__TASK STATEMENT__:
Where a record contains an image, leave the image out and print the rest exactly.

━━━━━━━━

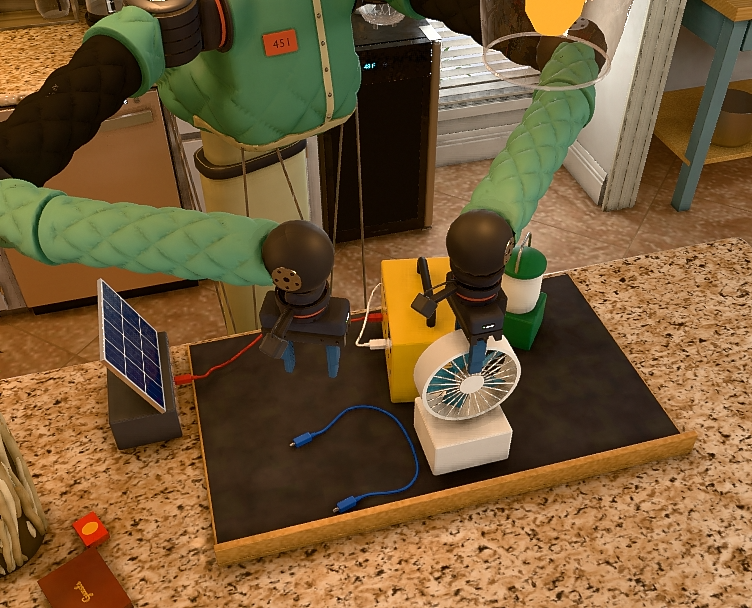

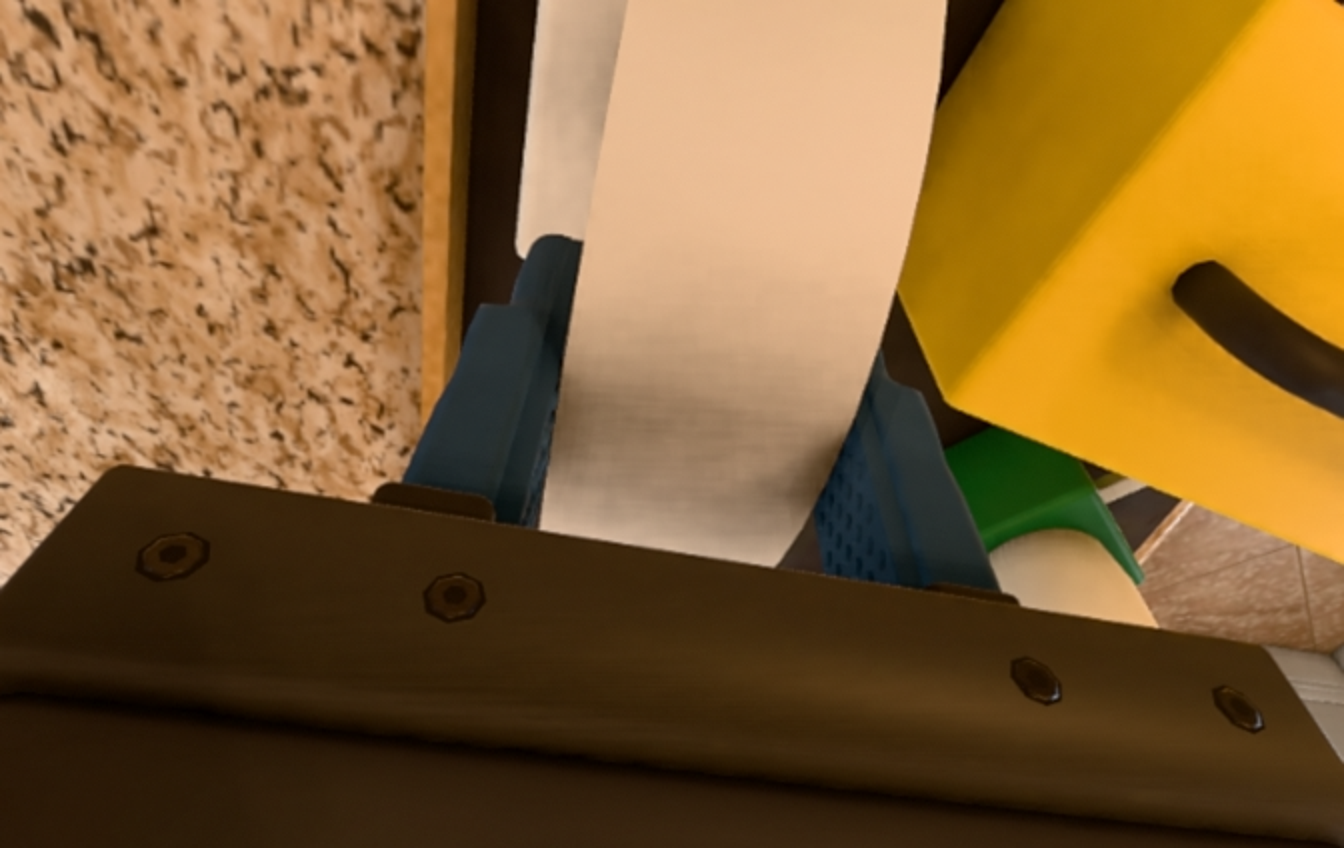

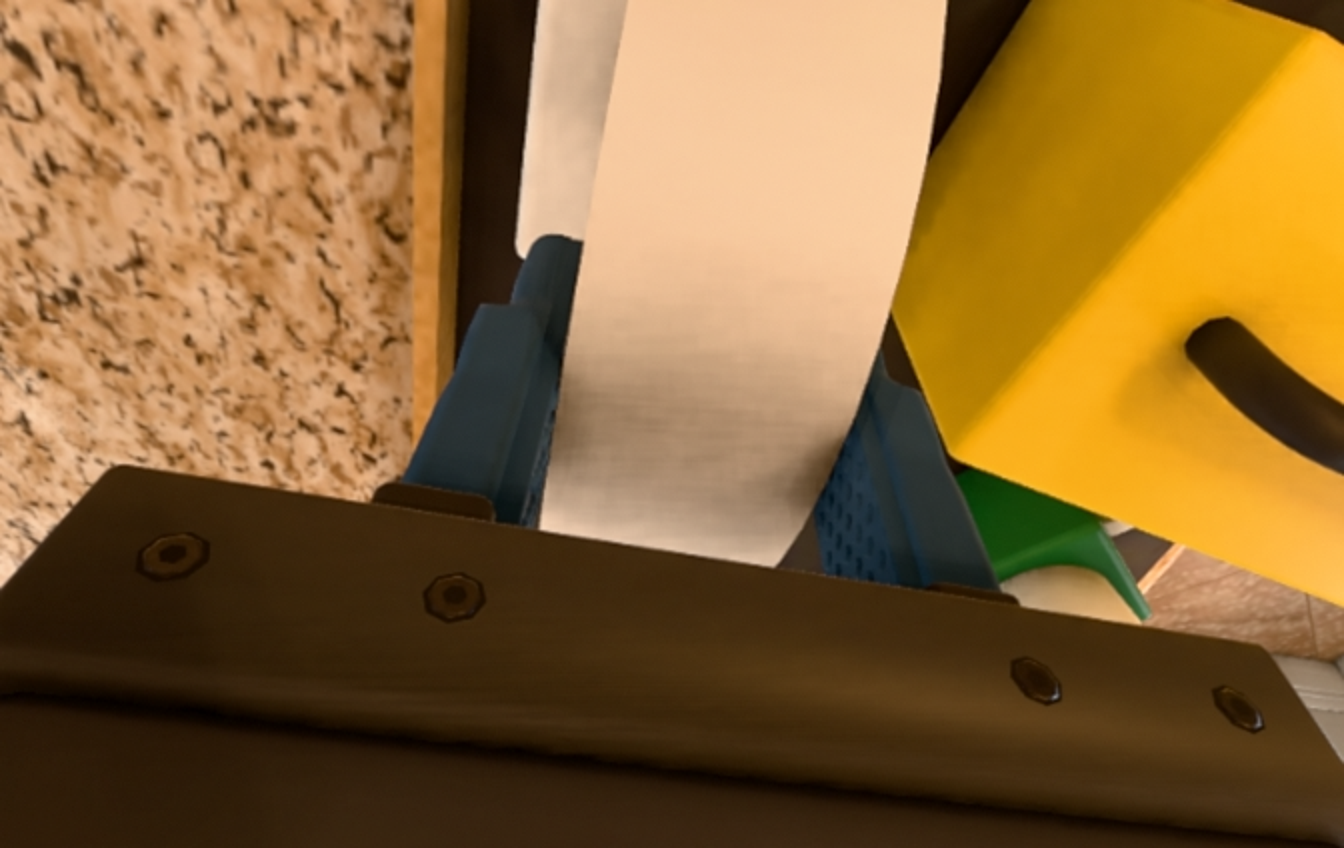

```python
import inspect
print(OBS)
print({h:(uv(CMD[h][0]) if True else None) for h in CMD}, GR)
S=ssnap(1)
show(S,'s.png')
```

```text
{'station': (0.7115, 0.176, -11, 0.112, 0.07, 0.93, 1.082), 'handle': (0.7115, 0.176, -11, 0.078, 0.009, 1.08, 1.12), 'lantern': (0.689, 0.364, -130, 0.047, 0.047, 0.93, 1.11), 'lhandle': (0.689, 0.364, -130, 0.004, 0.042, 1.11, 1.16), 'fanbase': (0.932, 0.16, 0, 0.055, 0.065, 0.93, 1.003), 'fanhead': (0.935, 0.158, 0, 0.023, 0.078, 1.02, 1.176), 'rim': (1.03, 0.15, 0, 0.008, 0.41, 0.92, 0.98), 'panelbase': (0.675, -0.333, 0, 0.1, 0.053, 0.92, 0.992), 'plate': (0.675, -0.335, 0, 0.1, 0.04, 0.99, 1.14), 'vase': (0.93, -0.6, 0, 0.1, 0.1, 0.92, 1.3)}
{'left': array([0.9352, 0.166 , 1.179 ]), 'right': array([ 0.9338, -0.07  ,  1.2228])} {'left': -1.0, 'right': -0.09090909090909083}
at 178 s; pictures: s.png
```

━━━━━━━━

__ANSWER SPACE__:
```python
import inspect
print(OBS)
print({h:(uv(CMD[h][0]) if True else None) for h in CMD}, GR)
S=ssnap(1)
show(S,'s.png')
```

```text
{'station': (0.7115, 0.176, -11, 0.112, 0.07, 0.93, 1.082), 'handle': (0.7115, 0.176, -11, 0.078, 0.009, 1.08, 1.12), 'lantern': (0.689, 0.364, -130, 0.047, 0.047, 0.93, 1.11), 'lhandle': (0.689, 0.364, -130, 0.004, 0.042, 1.11, 1.16), 'fanbase': (0.932, 0.16, 0, 0.055, 0.065, 0.93, 1.003), 'fanhead': (0.935, 0.158, 0, 0.023, 0.078, 1.02, 1.176), 'rim': (1.03, 0.15, 0, 0.008, 0.41, 0.92, 0.98), 'panelbase': (0.675, -0.333, 0, 0.1, 0.053, 0.92, 0.992), 'plate': (0.675, -0.335, 0, 0.1, 0.04, 0.99, 1.14), 'vase': (0.93, -0.6, 0, 0.1, 0.1, 0.92, 1.3)}
{'left': array([0.9352, 0.166 , 1.179 ]), 'right': array([ 0.9338, -0.07  ,  1.2228])} {'left': -1.0, 'right': -0.09090909090909083}
at 178 s; pictures: s.png
```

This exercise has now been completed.